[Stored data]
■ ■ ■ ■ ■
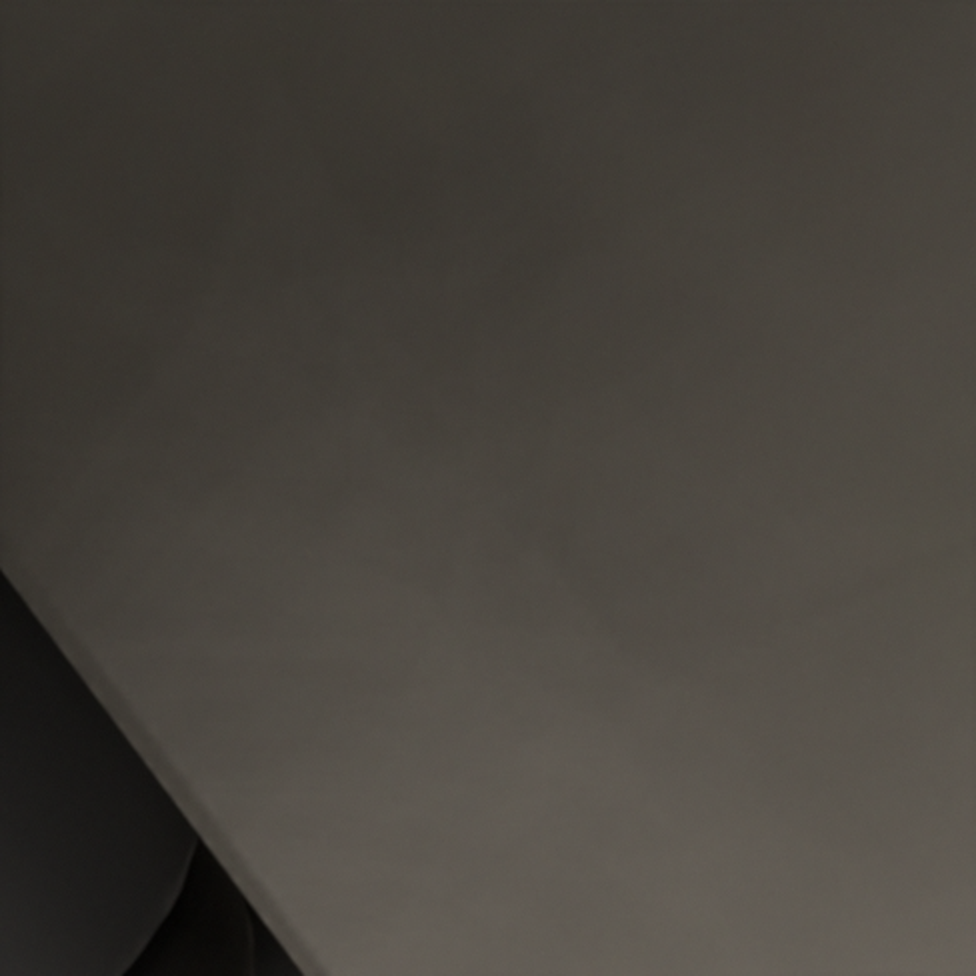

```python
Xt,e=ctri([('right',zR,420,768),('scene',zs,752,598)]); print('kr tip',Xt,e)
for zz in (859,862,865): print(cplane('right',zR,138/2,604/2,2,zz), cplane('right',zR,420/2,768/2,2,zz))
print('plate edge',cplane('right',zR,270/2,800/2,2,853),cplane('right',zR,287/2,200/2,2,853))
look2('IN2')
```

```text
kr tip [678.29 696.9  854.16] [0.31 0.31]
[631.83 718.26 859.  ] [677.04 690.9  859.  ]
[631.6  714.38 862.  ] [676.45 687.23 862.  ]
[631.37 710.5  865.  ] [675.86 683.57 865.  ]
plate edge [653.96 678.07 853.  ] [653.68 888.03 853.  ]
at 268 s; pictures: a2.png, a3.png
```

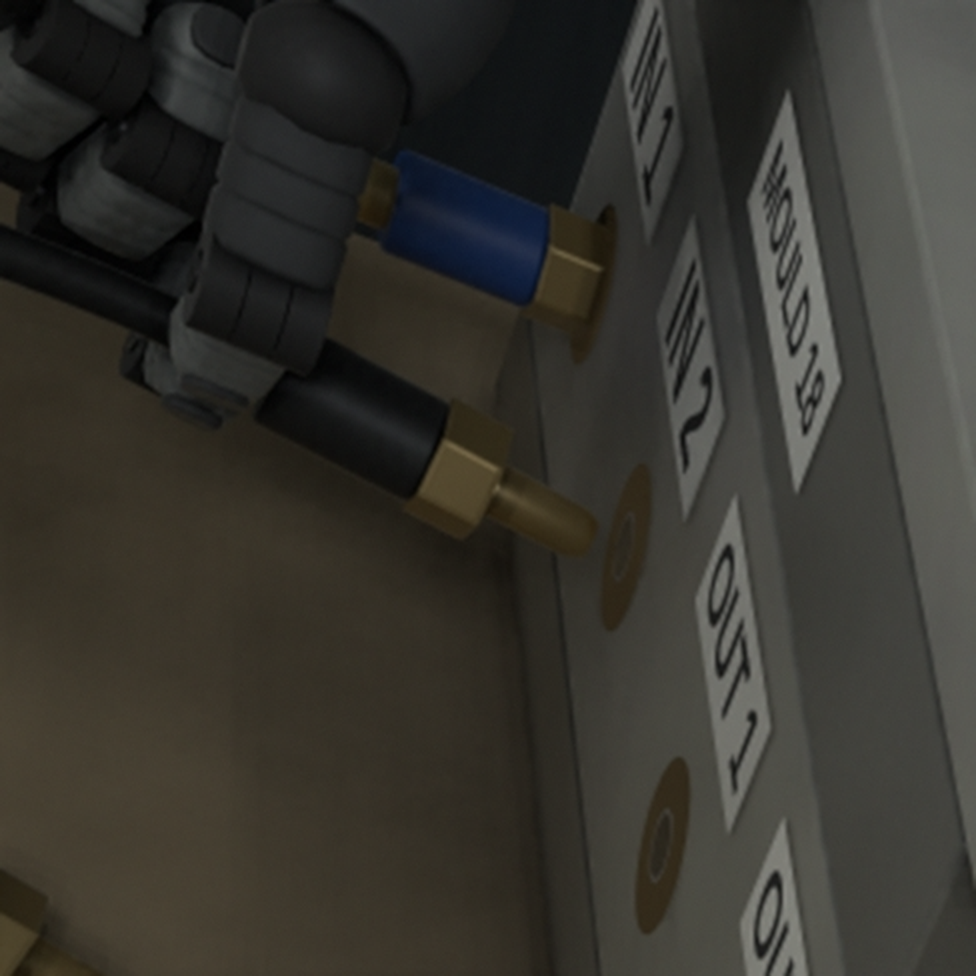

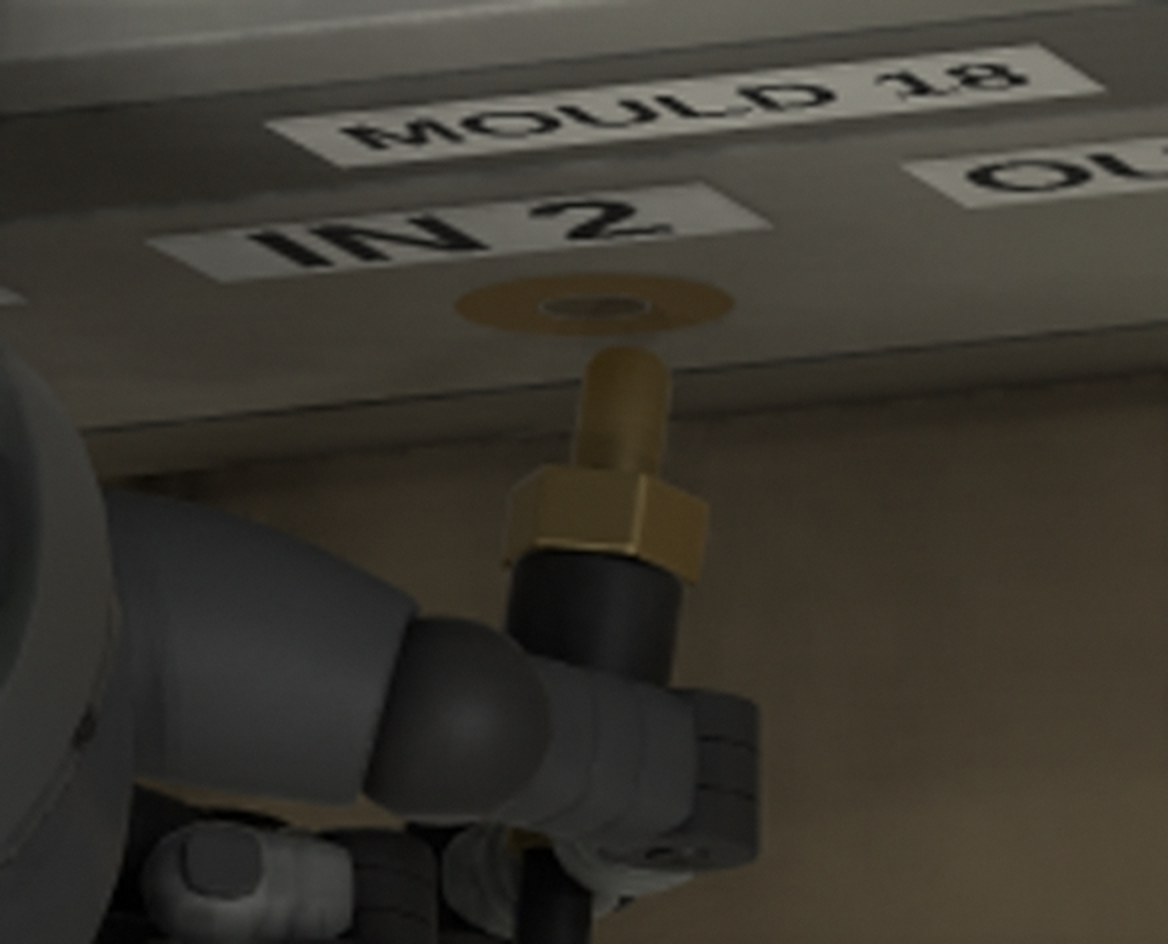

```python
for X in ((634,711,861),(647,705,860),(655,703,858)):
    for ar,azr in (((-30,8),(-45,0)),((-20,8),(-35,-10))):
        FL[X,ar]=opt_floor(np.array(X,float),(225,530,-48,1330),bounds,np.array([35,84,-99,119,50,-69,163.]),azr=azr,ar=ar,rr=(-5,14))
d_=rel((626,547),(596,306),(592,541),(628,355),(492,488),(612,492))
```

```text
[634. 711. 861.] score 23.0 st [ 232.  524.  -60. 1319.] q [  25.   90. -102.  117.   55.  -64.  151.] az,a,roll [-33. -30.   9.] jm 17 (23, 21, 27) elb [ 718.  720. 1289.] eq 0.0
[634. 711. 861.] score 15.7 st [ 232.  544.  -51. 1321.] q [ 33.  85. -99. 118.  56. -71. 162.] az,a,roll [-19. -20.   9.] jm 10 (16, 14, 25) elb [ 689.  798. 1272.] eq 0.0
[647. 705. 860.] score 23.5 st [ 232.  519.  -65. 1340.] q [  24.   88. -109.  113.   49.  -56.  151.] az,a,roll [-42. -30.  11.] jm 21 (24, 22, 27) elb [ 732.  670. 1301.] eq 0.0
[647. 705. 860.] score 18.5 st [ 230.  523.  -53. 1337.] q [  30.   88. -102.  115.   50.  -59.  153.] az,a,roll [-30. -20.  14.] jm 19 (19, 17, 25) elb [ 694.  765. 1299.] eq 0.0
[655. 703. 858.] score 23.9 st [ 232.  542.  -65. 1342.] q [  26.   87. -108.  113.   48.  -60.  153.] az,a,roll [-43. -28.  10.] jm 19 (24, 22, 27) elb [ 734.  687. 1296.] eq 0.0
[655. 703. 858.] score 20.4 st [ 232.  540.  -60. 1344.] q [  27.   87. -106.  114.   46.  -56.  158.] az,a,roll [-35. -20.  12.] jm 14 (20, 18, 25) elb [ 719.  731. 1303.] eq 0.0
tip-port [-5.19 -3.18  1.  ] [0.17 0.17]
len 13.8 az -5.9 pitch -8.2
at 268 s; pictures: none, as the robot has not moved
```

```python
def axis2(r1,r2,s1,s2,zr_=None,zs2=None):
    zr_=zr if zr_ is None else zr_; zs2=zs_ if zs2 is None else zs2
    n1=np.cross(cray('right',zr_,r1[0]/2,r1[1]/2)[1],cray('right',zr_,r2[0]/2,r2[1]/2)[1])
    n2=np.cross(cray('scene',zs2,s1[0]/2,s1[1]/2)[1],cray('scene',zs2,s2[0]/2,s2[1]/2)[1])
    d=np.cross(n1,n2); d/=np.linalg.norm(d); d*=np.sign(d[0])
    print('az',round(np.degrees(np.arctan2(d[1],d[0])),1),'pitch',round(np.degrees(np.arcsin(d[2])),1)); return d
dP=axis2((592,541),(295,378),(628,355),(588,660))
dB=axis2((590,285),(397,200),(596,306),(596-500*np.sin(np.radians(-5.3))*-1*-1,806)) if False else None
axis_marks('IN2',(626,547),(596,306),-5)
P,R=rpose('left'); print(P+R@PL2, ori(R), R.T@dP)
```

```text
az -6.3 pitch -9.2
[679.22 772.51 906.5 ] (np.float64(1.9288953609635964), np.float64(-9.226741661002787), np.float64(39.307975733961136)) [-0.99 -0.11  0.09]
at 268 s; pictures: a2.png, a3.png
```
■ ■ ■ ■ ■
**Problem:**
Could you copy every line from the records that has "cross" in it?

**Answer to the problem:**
    n1=np.cross(cray('right',zr_,r1[0]/2,r1[1]/2)[1],cray('right',zr_,r2[0]/2,r2[1]/2)[1])
    n2=np.cross(cray('scene',zs2,s1[0]/2,s1[1]/2)[1],cray('scene',zs2,s2[0]/2,s2[1]/2)[1])
    d=np.cross(n1,n2); d/=np.linalg.norm(d); d*=np.sign(d[0])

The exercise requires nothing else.